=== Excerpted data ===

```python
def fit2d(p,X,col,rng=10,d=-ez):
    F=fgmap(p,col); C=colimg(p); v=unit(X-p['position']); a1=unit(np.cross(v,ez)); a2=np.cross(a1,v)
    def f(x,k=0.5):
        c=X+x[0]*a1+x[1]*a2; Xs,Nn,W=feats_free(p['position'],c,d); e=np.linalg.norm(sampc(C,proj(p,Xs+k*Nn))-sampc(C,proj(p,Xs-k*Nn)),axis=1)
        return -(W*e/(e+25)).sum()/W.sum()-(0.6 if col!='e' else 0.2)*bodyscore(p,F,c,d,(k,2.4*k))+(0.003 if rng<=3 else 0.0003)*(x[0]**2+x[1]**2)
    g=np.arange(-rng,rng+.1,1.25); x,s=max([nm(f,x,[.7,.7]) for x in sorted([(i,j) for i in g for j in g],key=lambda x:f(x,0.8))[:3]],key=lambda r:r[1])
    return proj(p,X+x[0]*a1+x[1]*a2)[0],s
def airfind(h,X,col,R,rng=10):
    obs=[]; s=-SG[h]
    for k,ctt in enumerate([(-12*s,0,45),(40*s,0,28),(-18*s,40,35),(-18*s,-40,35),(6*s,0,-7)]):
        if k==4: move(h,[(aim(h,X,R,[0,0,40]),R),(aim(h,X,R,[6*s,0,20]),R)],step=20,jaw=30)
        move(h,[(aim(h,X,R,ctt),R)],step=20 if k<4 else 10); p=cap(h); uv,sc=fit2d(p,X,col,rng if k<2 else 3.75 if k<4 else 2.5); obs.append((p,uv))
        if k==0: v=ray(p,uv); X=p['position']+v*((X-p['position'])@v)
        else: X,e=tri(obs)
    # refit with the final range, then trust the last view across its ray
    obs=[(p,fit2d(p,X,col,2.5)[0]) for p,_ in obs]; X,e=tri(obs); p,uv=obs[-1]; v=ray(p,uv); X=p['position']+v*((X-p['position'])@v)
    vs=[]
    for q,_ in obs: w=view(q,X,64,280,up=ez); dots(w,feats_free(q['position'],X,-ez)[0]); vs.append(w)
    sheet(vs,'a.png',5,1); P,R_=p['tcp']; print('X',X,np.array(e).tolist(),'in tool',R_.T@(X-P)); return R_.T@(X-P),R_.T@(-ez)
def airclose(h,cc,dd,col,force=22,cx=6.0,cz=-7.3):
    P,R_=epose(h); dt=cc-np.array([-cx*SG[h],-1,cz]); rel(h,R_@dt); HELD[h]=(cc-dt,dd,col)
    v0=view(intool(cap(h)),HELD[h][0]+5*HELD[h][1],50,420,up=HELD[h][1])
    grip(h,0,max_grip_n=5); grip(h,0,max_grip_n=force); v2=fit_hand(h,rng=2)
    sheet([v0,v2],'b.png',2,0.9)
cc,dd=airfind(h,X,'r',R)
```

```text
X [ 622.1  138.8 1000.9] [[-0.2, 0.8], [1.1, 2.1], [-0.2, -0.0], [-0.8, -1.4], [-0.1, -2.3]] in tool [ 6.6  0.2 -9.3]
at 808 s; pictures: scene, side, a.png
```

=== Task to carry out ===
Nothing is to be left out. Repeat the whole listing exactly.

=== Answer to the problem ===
```python
def fit2d(p,X,col,rng=10,d=-ez):
    F=fgmap(p,col); C=colimg(p); v=unit(X-p['position']); a1=unit(np.cross(v,ez)); a2=np.cross(a1,v)
    def f(x,k=0.5):
        c=X+x[0]*a1+x[1]*a2; Xs,Nn,W=feats_free(p['position'],c,d); e=np.linalg.norm(sampc(C,proj(p,Xs+k*Nn))-sampc(C,proj(p,Xs-k*Nn)),axis=1)
        return -(W*e/(e+25)).sum()/W.sum()-(0.6 if col!='e' else 0.2)*bodyscore(p,F,c,d,(k,2.4*k))+(0.003 if rng<=3 else 0.0003)*(x[0]**2+x[1]**2)
    g=np.arange(-rng,rng+.1,1.25); x,s=max([nm(f,x,[.7,.7]) for x in sorted([(i,j) for i in g for j in g],key=lambda x:f(x,0.8))[:3]],key=lambda r:r[1])
    return proj(p,X+x[0]*a1+x[1]*a2)[0],s
def airfind(h,X,col,R,rng=10):
    obs=[]; s=-SG[h]
    for k,ctt in enumerate([(-12*s,0,45),(40*s,0,28),(-18*s,40,35),(-18*s,-40,35),(6*s,0,-7)]):
        if k==4: move(h,[(aim(h,X,R,[0,0,40]),R),(aim(h,X,R,[6*s,0,20]),R)],step=20,jaw=30)
        move(h,[(aim(h,X,R,ctt),R)],step=20 if k<4 else 10); p=cap(h); uv,sc=fit2d(p,X,col,rng if k<2 else 3.75 if k<4 else 2.5); obs.append((p,uv))
        if k==0: v=ray(p,uv); X=p['position']+v*((X-p['position'])@v)
        else: X,e=tri(obs)
    # refit with the final range, then trust the last view across its ray
    obs=[(p,fit2d(p,X,col,2.5)[0]) for p,_ in obs]; X,e=tri(obs); p,uv=obs[-1]; v=ray(p,uv); X=p['position']+v*((X-p['position'])@v)
    vs=[]
    for q,_ in obs: w=view(q,X,64,280,up=ez); dots(w,feats_free(q['position'],X,-ez)[0]); vs.append(w)
    sheet(vs,'a.png',5,1); P,R_=p['tcp']; print('X',X,np.array(e).tolist(),'in tool',R_.T@(X-P)); return R_.T@(X-P),R_.T@(-ez)
def airclose(h,cc,dd,col,force=22,cx=6.0,cz=-7.3):
    P,R_=epose(h); dt=cc-np.array([-cx*SG[h],-1,cz]); rel(h,R_@dt); HELD[h]=(cc-dt,dd,col)
    v0=view(intool(cap(h)),HELD[h][0]+5*HELD[h][1],50,420,up=HELD[h][1])
    grip(h,0,max_grip_n=5); grip(h,0,max_grip_n=force); v2=fit_hand(h,rng=2)
    sheet([v0,v2],'b.png',2,0.9)
cc,dd=airfind(h,X,'r',R)
```

```text
X [ 622.1  138.8 1000.9] [[-0.2, 0.8], [1.1, 2.1], [-0.2, -0.0], [-0.8, -1.4], [-0.1, -2.3]] in tool [ 6.6  0.2 -9.3]
at 808 s; pictures: scene, side, a.png
```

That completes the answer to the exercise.